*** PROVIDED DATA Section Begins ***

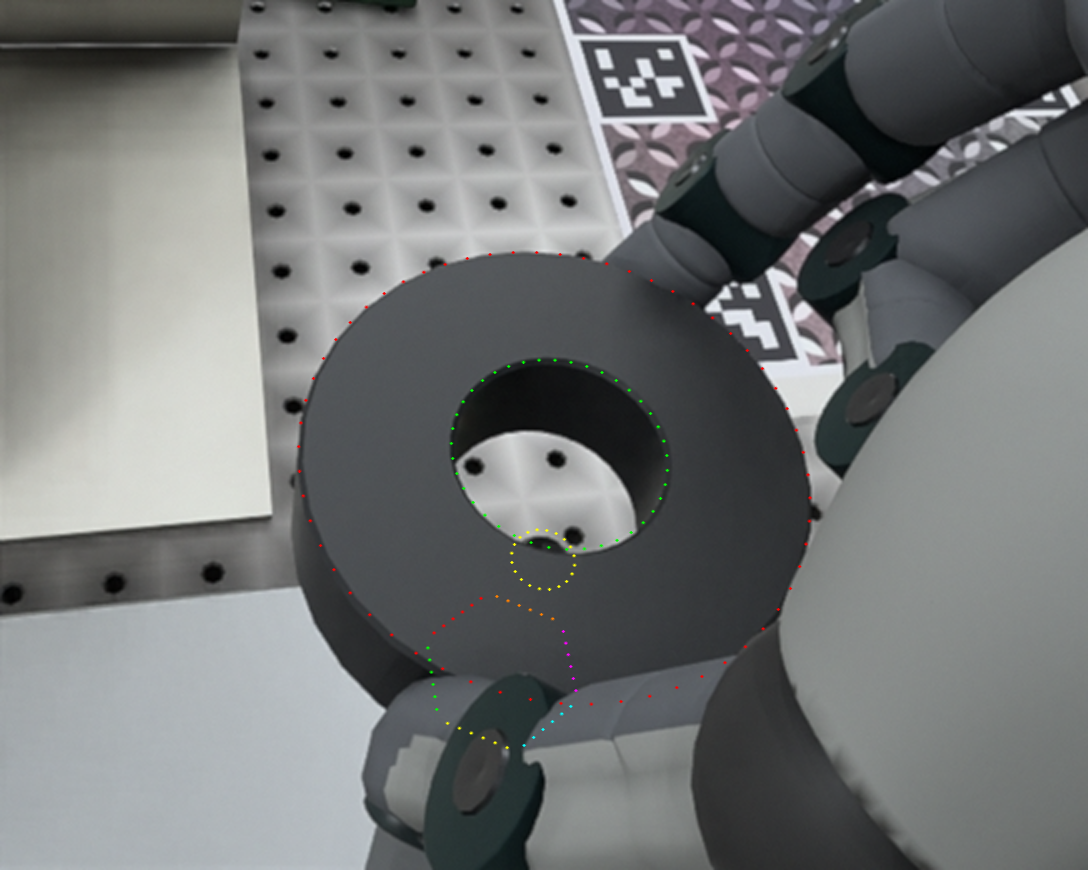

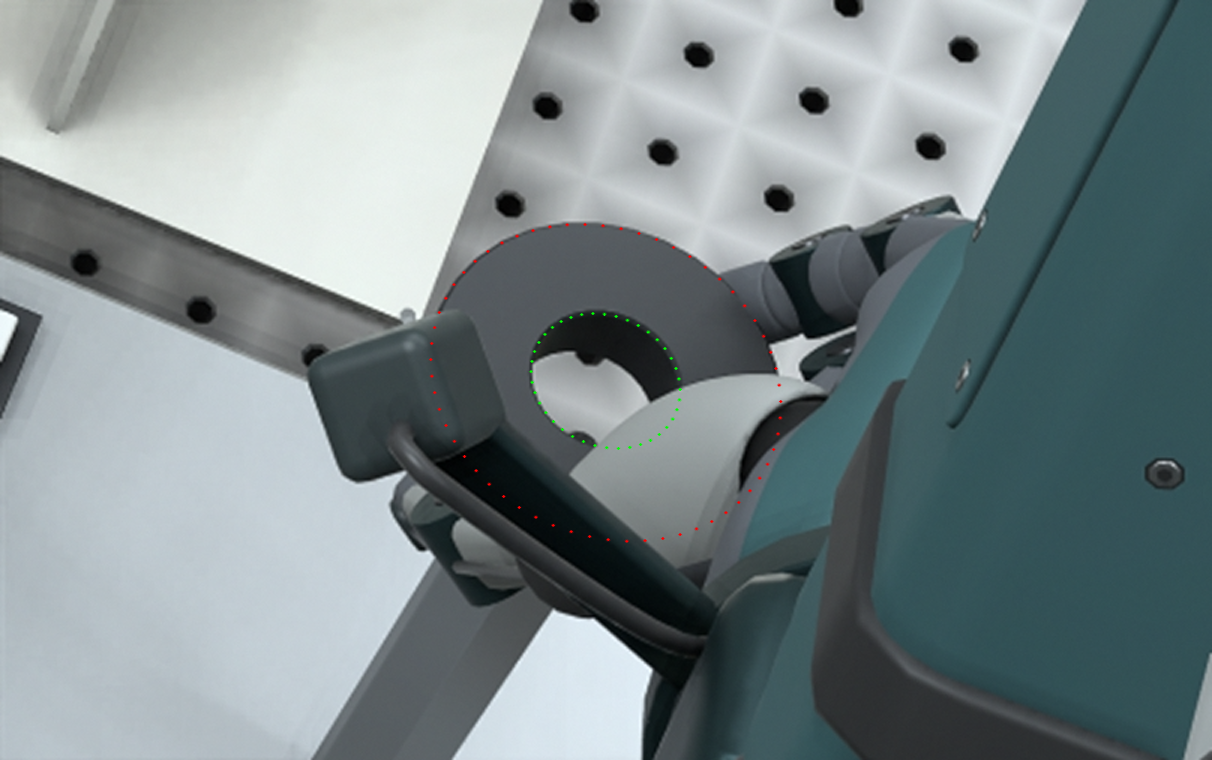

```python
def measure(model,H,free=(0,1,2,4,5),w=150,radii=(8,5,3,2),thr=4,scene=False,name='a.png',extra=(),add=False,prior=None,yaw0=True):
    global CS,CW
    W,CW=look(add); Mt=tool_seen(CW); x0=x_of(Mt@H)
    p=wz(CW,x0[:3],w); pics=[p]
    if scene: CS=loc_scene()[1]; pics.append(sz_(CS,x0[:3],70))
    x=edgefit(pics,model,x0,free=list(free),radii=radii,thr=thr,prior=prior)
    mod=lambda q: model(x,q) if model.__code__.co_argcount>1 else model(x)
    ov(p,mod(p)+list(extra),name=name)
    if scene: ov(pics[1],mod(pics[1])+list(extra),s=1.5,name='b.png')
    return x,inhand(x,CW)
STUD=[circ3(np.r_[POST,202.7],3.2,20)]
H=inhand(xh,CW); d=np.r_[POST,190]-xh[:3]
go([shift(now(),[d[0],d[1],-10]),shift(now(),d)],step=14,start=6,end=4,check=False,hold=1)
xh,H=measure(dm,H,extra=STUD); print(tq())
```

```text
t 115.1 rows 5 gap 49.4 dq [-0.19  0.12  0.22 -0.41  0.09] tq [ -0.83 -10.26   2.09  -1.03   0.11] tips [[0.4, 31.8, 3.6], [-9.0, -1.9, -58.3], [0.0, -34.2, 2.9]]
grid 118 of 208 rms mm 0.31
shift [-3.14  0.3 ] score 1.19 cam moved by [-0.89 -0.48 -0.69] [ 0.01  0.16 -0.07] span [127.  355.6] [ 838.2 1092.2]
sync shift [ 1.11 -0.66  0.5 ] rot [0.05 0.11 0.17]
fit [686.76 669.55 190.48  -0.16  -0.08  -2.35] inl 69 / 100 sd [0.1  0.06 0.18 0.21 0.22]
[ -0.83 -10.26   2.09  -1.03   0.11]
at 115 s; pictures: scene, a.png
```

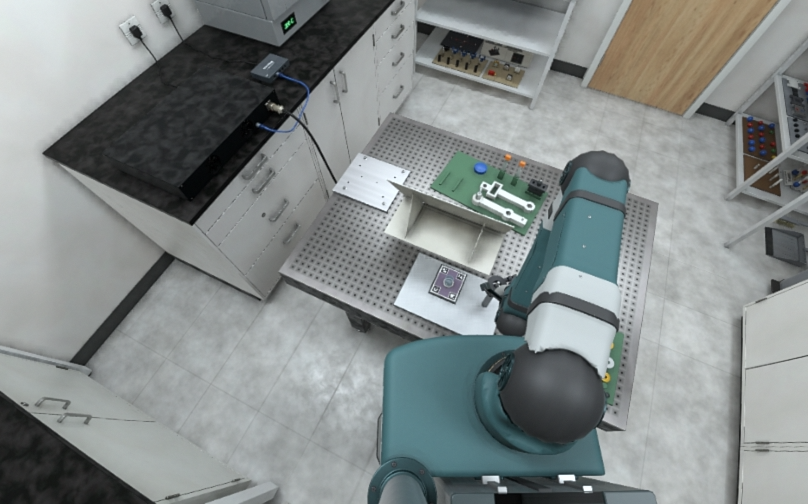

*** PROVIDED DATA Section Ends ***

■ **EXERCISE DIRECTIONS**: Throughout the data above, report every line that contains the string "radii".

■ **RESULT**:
def measure(model,H,free=(0,1,2,4,5),w=150,radii=(8,5,3,2),thr=4,scene=False,name='a.png',extra=(),add=False,prior=None,yaw0=True):
    x=edgefit(pics,model,x0,free=list(free),radii=radii,thr=thr,prior=prior)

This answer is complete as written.